USGS: U.S. minerals sector declined in 2009, more dependent on foreign mineral sources
The value of U.S. mineral production significantly declined in 2009, according to a recently released report from the U.S. Geological Survey (USGS).
The value of raw, nonfuel minerals mined in the United States was $57.1 billion in 2009, a decline of 20 percent over the past year, accorind to USGS. The value of materials domestically processed and refined from these raw minerals was $454 billion in 2009, a 25 percent decline from that of 2008, the goverment agency reports.
Also during the past year, USGS says that U.S. dependence on foreign sources for minerals has increased, continuing a trend that has been evident for more than 30 years. The United States relied on foreign sources to supply more than 50 percent of domestic consumption of 38 mineral commodities in 2009, and was 100 percent reliant on imports for 19 of those, according to USGS.
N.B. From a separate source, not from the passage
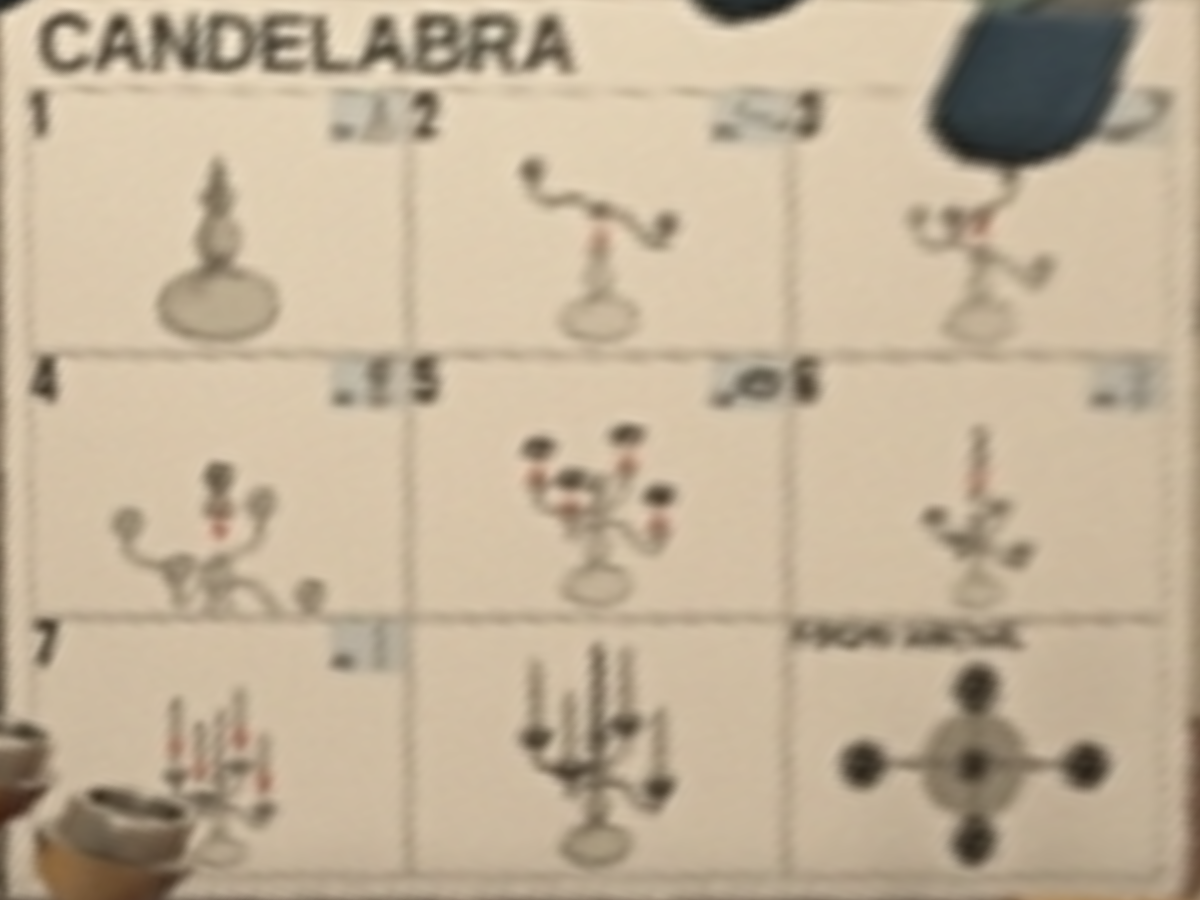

Minerals are a fundamental component to the U.S. economy. Final products, such as cars and houses, produced by major U.S. industries using mineral materials made up approximately 13 percent (more than $1.9 trillion) of the 2009 gross domestic product.
The U.S. Geological Survey recently released the Mineral Commodity Summaries 2010, and this annual report addresses events, trends, and issues in the domestic and international mineral industries and includes statistics on about 90 mineral commodities. The report is used by public and private sector analysts regarding planning and decision making for government and business.
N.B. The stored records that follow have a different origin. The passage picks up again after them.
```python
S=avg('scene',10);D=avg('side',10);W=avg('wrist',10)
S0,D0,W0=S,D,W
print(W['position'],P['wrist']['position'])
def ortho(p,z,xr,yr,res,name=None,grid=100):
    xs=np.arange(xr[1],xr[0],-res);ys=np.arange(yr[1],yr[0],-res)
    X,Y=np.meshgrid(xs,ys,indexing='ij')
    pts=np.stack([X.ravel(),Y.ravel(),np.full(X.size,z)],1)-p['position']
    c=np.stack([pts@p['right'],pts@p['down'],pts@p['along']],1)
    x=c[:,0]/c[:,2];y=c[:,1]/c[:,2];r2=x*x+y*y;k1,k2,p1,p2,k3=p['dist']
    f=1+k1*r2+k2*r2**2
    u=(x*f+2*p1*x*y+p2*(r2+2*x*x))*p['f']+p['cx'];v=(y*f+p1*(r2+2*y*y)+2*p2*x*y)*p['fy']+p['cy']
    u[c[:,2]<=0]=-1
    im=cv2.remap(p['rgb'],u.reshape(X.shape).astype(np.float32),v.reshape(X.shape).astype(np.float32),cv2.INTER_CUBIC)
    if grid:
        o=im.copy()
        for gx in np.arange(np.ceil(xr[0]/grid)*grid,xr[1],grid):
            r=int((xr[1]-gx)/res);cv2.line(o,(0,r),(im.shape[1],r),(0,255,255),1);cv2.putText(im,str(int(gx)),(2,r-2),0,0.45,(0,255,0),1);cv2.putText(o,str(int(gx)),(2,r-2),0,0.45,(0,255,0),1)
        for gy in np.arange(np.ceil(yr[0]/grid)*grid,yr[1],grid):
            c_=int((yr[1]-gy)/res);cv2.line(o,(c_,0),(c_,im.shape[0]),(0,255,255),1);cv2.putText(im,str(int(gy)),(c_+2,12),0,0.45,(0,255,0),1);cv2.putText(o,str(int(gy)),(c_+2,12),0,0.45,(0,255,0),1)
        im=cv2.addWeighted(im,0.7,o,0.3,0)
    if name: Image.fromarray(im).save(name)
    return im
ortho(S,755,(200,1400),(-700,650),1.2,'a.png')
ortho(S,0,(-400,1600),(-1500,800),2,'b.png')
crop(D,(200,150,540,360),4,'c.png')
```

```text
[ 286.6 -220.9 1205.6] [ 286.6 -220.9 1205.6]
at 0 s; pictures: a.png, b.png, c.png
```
“Over the last year, there has been reduced production of almost every mineral commodity and lower prices for most metals,” said USGS Mineral Resources Program Coordinator Kathleen Johnson in a written statement. “This report allows for timely research and analysis of our nation’s minerals sector.”
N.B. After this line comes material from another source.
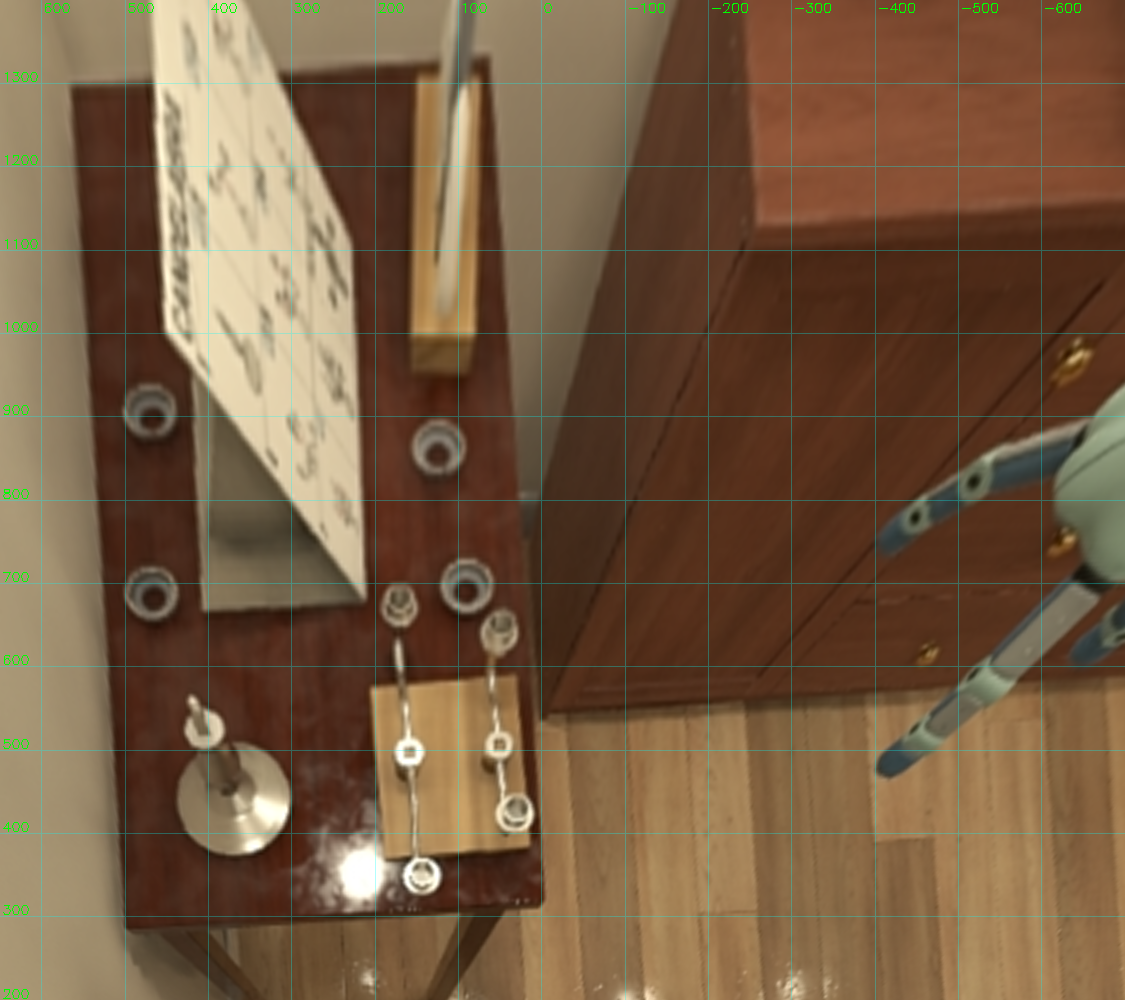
A decline in the U.S. housing market during 2009 caused reductions in the production and consumption of construction materials. Declines in automobile and durable goods manufacturing resulted in reduced production and consumption of metals including copper, iron, steel, lead, and platinum-group metals.
Gold was one notable exception to the downward trend in metal prices, reaching an all time high of $1,215.21 per troy ounce in early December 2009. Iron ore was among the largest to decline and decreased by nearly 50 percent in production quantity and value over the last year.